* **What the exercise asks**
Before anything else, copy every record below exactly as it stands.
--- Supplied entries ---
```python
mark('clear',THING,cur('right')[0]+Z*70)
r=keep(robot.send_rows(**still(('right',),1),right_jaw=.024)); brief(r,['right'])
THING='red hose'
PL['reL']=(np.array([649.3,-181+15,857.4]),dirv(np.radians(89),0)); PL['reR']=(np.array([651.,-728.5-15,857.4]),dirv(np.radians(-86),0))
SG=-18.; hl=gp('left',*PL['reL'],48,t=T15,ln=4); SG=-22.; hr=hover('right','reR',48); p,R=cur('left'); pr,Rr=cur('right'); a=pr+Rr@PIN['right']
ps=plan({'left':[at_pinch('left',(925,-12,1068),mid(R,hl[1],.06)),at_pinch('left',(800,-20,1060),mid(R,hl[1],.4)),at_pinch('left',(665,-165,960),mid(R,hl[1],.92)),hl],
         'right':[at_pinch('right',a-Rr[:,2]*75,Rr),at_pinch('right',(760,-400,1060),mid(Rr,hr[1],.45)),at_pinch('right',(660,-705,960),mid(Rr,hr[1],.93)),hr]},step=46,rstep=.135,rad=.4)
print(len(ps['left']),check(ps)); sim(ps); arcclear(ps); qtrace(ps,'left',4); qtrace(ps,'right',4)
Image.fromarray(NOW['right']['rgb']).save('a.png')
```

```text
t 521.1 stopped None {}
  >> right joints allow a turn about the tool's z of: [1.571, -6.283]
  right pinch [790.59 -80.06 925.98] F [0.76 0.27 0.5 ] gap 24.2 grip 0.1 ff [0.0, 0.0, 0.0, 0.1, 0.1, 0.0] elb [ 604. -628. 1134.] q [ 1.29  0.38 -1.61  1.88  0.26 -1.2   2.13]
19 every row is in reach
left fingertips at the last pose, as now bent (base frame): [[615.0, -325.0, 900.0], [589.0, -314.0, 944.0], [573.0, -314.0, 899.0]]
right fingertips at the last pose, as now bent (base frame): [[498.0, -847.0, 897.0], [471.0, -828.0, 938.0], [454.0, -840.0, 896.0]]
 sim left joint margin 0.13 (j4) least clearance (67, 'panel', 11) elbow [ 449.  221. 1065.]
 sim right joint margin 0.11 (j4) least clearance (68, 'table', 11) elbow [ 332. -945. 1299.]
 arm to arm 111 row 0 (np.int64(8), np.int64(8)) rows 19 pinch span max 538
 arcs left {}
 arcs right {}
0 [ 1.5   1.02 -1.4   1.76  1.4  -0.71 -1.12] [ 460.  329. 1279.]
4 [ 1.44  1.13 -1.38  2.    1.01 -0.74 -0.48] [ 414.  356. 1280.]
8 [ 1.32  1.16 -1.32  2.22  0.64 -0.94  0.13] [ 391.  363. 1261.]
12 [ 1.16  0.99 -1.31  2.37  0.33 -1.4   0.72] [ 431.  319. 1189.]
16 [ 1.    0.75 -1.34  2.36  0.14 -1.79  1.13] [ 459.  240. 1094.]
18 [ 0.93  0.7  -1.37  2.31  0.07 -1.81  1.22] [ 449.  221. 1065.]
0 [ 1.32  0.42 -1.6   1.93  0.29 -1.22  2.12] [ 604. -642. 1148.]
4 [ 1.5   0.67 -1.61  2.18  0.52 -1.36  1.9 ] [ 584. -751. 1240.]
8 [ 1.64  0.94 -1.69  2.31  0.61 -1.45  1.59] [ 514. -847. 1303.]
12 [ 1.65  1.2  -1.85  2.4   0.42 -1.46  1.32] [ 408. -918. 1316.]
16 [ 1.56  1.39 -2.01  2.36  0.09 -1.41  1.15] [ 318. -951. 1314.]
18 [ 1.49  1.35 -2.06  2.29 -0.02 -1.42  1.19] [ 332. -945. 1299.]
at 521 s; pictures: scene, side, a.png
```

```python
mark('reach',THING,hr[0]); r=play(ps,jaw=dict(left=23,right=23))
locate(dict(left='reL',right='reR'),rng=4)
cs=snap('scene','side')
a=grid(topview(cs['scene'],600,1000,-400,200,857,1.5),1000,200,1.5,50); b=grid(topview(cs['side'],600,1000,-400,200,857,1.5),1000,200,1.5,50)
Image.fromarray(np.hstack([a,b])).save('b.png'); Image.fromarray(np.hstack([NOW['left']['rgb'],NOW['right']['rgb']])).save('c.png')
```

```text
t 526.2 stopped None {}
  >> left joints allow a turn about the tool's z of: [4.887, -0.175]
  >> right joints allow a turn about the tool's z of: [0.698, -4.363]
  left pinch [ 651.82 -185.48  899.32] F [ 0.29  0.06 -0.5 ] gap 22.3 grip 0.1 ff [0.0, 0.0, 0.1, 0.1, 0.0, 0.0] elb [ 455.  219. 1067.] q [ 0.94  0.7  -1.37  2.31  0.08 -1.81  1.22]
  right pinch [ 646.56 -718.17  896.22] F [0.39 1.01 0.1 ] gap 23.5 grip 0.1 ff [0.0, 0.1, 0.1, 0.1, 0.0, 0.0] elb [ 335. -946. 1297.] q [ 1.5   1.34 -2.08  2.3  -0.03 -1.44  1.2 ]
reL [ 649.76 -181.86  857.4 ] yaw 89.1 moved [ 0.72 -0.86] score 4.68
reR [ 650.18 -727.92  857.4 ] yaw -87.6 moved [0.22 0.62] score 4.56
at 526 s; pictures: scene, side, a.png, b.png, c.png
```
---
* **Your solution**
```python
mark('clear',THING,cur('right')[0]+Z*70)
r=keep(robot.send_rows(**still(('right',),1),right_jaw=.024)); brief(r,['right'])
THING='red hose'
PL['reL']=(np.array([649.3,-181+15,857.4]),dirv(np.radians(89),0)); PL['reR']=(np.array([651.,-728.5-15,857.4]),dirv(np.radians(-86),0))
SG=-18.; hl=gp('left',*PL['reL'],48,t=T15,ln=4); SG=-22.; hr=hover('right','reR',48); p,R=cur('left'); pr,Rr=cur('right'); a=pr+Rr@PIN['right']
ps=plan({'left':[at_pinch('left',(925,-12,1068),mid(R,hl[1],.06)),at_pinch('left',(800,-20,1060),mid(R,hl[1],.4)),at_pinch('left',(665,-165,960),mid(R,hl[1],.92)),hl],
         'right':[at_pinch('right',a-Rr[:,2]*75,Rr),at_pinch('right',(760,-400,1060),mid(Rr,hr[1],.45)),at_pinch('right',(660,-705,960),mid(Rr,hr[1],.93)),hr]},step=46,rstep=.135,rad=.4)
print(len(ps['left']),check(ps)); sim(ps); arcclear(ps); qtrace(ps,'left',4); qtrace(ps,'right',4)
Image.fromarray(NOW['right']['rgb']).save('a.png')
```

```text
t 521.1 stopped None {}
  >> right joints allow a turn about the tool's z of: [1.571, -6.283]
  right pinch [790.59 -80.06 925.98] F [0.76 0.27 0.5 ] gap 24.2 grip 0.1 ff [0.0, 0.0, 0.0, 0.1, 0.1, 0.0] elb [ 604. -628. 1134.] q [ 1.29  0.38 -1.61  1.88  0.26 -1.2   2.13]
19 every row is in reach
left fingertips at the last pose, as now bent (base frame): [[615.0, -325.0, 900.0], [589.0, -314.0, 944.0], [573.0, -314.0, 899.0]]
right fingertips at the last pose, as now bent (base frame): [[498.0, -847.0, 897.0], [471.0, -828.0, 938.0], [454.0, -840.0, 896.0]]
 sim left joint margin 0.13 (j4) least clearance (67, 'panel', 11) elbow [ 449.  221. 1065.]
 sim right joint margin 0.11 (j4) least clearance (68, 'table', 11) elbow [ 332. -945. 1299.]
 arm to arm 111 row 0 (np.int64(8), np.int64(8)) rows 19 pinch span max 538
 arcs left {}
 arcs right {}
0 [ 1.5   1.02 -1.4   1.76  1.4  -0.71 -1.12] [ 460.  329. 1279.]
4 [ 1.44  1.13 -1.38  2.    1.01 -0.74 -0.48] [ 414.  356. 1280.]
8 [ 1.32  1.16 -1.32  2.22  0.64 -0.94  0.13] [ 391.  363. 1261.]
12 [ 1.16  0.99 -1.31  2.37  0.33 -1.4   0.72] [ 431.  319. 1189.]
16 [ 1.    0.75 -1.34  2.36  0.14 -1.79  1.13] [ 459.  240. 1094.]
18 [ 0.93  0.7  -1.37  2.31  0.07 -1.81  1.22] [ 449.  221. 1065.]
0 [ 1.32  0.42 -1.6   1.93  0.29 -1.22  2.12] [ 604. -642. 1148.]
4 [ 1.5   0.67 -1.61  2.18  0.52 -1.36  1.9 ] [ 584. -751. 1240.]
8 [ 1.64  0.94 -1.69  2.31  0.61 -1.45  1.59] [ 514. -847. 1303.]
12 [ 1.65  1.2  -1.85  2.4   0.42 -1.46  1.32] [ 408. -918. 1316.]
16 [ 1.56  1.39 -2.01  2.36  0.09 -1.41  1.15] [ 318. -951. 1314.]
18 [ 1.49  1.35 -2.06  2.29 -0.02 -1.42  1.19] [ 332. -945. 1299.]
at 521 s; pictures: scene, side, a.png
```

```python
mark('reach',THING,hr[0]); r=play(ps,jaw=dict(left=23,right=23))
locate(dict(left='reL',right='reR'),rng=4)
cs=snap('scene','side')
a=grid(topview(cs['scene'],600,1000,-400,200,857,1.5),1000,200,1.5,50); b=grid(topview(cs['side'],600,1000,-400,200,857,1.5),1000,200,1.5,50)
Image.fromarray(np.hstack([a,b])).save('b.png'); Image.fromarray(np.hstack([NOW['left']['rgb'],NOW['right']['rgb']])).save('c.png')
```

```text
t 526.2 stopped None {}
  >> left joints allow a turn about the tool's z of: [4.887, -0.175]
  >> right joints allow a turn about the tool's z of: [0.698, -4.363]
  left pinch [ 651.82 -185.48  899.32] F [ 0.29  0.06 -0.5 ] gap 22.3 grip 0.1 ff [0.0, 0.0, 0.1, 0.1, 0.0, 0.0] elb [ 455.  219. 1067.] q [ 0.94  0.7  -1.37  2.31  0.08 -1.81  1.22]
  right pinch [ 646.56 -718.17  896.22] F [0.39 1.01 0.1 ] gap 23.5 grip 0.1 ff [0.0, 0.1, 0.1, 0.1, 0.0, 0.0] elb [ 335. -946. 1297.] q [ 1.5   1.34 -2.08  2.3  -0.03 -1.44  1.2 ]
reL [ 649.76 -181.86  857.4 ] yaw 89.1 moved [ 0.72 -0.86] score 4.68
reR [ 650.18 -727.92  857.4 ] yaw -87.6 moved [0.22 0.62] score 4.56
at 526 s; pictures: scene, side, a.png, b.png, c.png
```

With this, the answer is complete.